Тунисские напевы (Уланов) - страница 38

– А как же господин? – простодушно крикнула Мусифа.

Гайдэ махнула рукой.

– Он любит нас как вещи. То есть любит сам себя, за то, что мы у него есть.

Гайнияр погрозила пальчиком в воздухе: – А как тебе надо?

Гайдэ села опять на своё ложе, скрестила ноги в лотос и призадумалась, подняв чудные обсидианы глаз на люстру, от чего прожилки стали белее самого дорогого жемчуга, а по зрачкам пробежали огненные блики.

– Я хочу, чтобы тот, кто меня любит, сделал для меня всё на свете, даже пожертвовал жизнью. Хочу точно знать, что нет для него ничего дороже.

Мусифа мечтательно вздохнула, перевернулась на спину, свесив хорошенькую головку вниз с ложе. Гайнияр положила ладони одна на другую и молча смотрела на них. Кирго сидел затаившись.

– О, как глупо будет прожить жизнь и не полюбить – произнесла Гайнияр с сожалением.

– В жизни длиною в полвздоха не планируй ничего, кроме Любви… так сказал Джалаладин Руми, турецкий поэт – молвил Кирго, поймав на себе томный взгляд Гайдэ.

– Не знала, что ты читаешь такие книги – говорила она.

– Когда-то давно, когда я учился читать, у одной из наложниц была книга Руми, и она обучала меня. Она очень любила его стихи и каждодневно их перечитывала – отвечал он, улыбнувшись.

– Хорошая она была, – начала Гайнияр, – А где же она теперь?

– Умерла.

– В гареме? – с сожалением вопрошала Гайдэ.

– Да. Роды.

– Печально. Всю жизнь читать о любви и ни разу её не испытать.

– Кто знает… – хотел что-то сказать Кирго, но замолк.

– Зато в гареме много еды и золота, – громко начала Гайнияр, стремясь развеять тяжелые мысли, – скоро будет день покупок!

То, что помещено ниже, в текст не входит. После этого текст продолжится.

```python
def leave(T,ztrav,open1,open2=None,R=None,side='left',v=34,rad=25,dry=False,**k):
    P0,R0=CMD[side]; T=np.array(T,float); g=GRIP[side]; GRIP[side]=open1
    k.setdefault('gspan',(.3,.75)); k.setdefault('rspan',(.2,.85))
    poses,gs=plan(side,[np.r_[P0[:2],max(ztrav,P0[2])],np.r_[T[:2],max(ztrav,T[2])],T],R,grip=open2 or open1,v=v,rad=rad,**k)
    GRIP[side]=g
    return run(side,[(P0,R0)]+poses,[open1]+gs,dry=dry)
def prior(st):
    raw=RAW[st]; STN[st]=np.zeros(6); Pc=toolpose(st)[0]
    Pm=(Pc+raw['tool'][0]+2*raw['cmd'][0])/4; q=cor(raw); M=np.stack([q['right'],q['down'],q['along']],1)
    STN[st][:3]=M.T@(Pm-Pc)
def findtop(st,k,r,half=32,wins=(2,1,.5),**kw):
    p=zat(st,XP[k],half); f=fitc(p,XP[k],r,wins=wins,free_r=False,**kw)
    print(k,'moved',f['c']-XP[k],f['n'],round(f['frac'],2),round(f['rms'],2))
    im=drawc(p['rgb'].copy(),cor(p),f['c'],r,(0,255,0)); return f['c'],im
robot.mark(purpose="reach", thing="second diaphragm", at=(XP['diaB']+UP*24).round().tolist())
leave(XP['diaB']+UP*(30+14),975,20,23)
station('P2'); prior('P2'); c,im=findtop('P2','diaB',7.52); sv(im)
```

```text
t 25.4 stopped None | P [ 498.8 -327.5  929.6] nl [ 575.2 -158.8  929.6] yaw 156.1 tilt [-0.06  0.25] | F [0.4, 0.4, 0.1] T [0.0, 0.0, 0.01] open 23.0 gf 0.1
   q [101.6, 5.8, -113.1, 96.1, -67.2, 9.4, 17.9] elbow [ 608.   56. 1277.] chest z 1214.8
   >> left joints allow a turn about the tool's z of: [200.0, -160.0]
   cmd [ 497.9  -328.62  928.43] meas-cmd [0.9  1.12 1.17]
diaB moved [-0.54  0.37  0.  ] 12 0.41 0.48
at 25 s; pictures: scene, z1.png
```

Пойдём на базар! Будем выбирать себе ткани, платья, украшения там разные!

Гайдэ уже не возражала и молча сидела, облокотившись на деревянную перегородку.

– К тому же нас охраняют от разных опасностей, – добавила Мусифа, – вот, Кирго, например, вора поймал.

– Расскажи, Кирго! – подхватила Гайнияр, хлопая ладошами по своим полным налитым бёдрам.

Кирго мельком взглянул на Гайдэ, – Да ничего такого, – начал он, стремясь как можно правдоподобнее скрыть собственное бахвальство и сыграть безразличие, будто для него это безделица. – Я, как всегда, ночью обходил дом, вижу силуэт, окликнул его, а он достаёт кинжал. Удар. Я уклонился… ещё… тут я попал в него, он упал.

Мусифа мило вздыхала, выпучив глазки от картины, представлявшейся её воображению. – Ты же мог погибнуть! – не выдержала она, и ресницы её увлажнились.

– В ту минуту я не думал. А потом уже… утром, когда проснулся; мыслю, что вчера мог умереть. Также бы солнце встало, птица запела, и ничего бы не изменилось.